I asked because I didn't understand the post (as in from anther poster).

Your feelings are entirely normal and natural. You must hold on the fact that you've done the right thing. Emotions are irrational inexplainable things, as such, I'm not surprised you've found yourself on a bit of a roller coaster.

You keep on keeping on! "ditching the fantasist is a good start" is something to hold on to.

Oddsod · 17/10/2015 21:19

inthebox yes it would look a bit weird if it were another poster!

Thank you for the validation. I know I shouldn't need it at my age but it's hard to know when I seem to be swimming against a tide of people telling me one thing and my own brain/heart/loins telling me something different.

I have ill health and we have some mutual friends, somebody has obviously told him I'm having a bad time as I came home today to a bouquet and a note on the doorstep wishing me well and saying sorry for being a fool. It's a nice gesture....

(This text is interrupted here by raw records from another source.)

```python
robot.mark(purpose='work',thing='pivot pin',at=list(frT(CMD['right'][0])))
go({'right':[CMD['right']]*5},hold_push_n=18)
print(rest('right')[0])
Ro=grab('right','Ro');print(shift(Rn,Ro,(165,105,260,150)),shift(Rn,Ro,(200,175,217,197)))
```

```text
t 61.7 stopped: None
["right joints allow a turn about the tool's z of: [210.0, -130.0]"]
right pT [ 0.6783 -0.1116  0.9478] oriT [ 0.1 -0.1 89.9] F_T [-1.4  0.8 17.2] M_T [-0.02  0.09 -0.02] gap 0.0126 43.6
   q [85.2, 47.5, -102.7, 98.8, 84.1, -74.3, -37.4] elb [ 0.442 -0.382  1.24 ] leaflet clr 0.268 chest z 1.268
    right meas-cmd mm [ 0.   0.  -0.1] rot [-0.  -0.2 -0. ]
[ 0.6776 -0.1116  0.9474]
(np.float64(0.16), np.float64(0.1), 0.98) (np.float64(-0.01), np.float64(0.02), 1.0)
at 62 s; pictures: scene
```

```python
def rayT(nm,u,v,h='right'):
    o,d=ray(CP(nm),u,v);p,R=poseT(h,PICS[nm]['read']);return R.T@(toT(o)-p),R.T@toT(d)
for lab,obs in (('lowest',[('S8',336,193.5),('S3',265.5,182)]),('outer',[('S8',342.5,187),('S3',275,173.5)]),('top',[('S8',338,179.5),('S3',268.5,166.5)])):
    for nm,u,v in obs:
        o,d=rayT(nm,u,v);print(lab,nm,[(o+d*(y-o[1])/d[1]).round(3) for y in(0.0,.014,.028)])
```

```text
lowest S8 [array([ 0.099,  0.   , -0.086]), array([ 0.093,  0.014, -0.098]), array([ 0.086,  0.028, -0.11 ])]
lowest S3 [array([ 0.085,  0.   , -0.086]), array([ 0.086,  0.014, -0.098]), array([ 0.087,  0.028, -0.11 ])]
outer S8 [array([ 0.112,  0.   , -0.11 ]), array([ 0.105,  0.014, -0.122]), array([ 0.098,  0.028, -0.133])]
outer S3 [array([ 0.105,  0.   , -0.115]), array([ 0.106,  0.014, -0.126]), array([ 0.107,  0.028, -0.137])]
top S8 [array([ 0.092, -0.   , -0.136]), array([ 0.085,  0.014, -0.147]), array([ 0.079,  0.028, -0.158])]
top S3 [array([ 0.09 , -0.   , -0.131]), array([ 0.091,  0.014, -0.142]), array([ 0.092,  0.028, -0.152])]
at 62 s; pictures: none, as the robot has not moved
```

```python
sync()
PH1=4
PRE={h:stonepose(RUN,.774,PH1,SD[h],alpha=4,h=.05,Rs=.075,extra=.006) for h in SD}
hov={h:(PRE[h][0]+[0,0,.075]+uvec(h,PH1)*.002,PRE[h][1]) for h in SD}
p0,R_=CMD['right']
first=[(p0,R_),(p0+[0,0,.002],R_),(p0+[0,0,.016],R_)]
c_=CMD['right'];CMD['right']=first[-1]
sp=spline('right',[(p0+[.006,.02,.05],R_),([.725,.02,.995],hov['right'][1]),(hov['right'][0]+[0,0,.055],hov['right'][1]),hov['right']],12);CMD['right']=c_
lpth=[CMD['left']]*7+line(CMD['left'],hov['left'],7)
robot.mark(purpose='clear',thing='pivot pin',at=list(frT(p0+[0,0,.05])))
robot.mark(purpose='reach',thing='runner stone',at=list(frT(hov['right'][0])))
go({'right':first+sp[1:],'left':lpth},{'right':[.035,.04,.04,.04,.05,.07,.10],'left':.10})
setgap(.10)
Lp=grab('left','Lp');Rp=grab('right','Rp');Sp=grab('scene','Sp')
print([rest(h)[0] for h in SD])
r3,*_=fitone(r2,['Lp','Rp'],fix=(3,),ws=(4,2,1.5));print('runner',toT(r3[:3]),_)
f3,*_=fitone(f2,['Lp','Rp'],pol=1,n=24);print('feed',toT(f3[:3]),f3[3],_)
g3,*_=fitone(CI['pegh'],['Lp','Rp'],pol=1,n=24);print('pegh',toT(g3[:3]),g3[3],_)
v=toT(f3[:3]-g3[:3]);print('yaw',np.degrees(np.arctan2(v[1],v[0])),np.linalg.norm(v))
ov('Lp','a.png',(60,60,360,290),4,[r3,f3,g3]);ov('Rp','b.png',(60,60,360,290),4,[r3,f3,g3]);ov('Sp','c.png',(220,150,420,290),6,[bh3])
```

I think the missing him is natural. Missing the jokes and the physical side and the things we enjoyed together but I think as with the grieving over my divorce and grieving over my childhood and my dreadful parents, and grieving over him, I'm grieving for and missing things I never had, the failed marriage, the useless parents, the man I though Peter Pan was.

I'm not going to get better physically so am grieving my fitness and mobility and having a dreadful time at work, a place where I've always had a great reputation and since becoming ill most of the old senior staff have left and there's nobody there who remembers how I was and nobody who knows my worth there, so me asking for reasonable adjustments based on my health seems like me just being a demanding, mardy cow.

I have gone off course but the point I'm making is that I'm really struggling and really lonely right now. And disappointment is making me feel so sad.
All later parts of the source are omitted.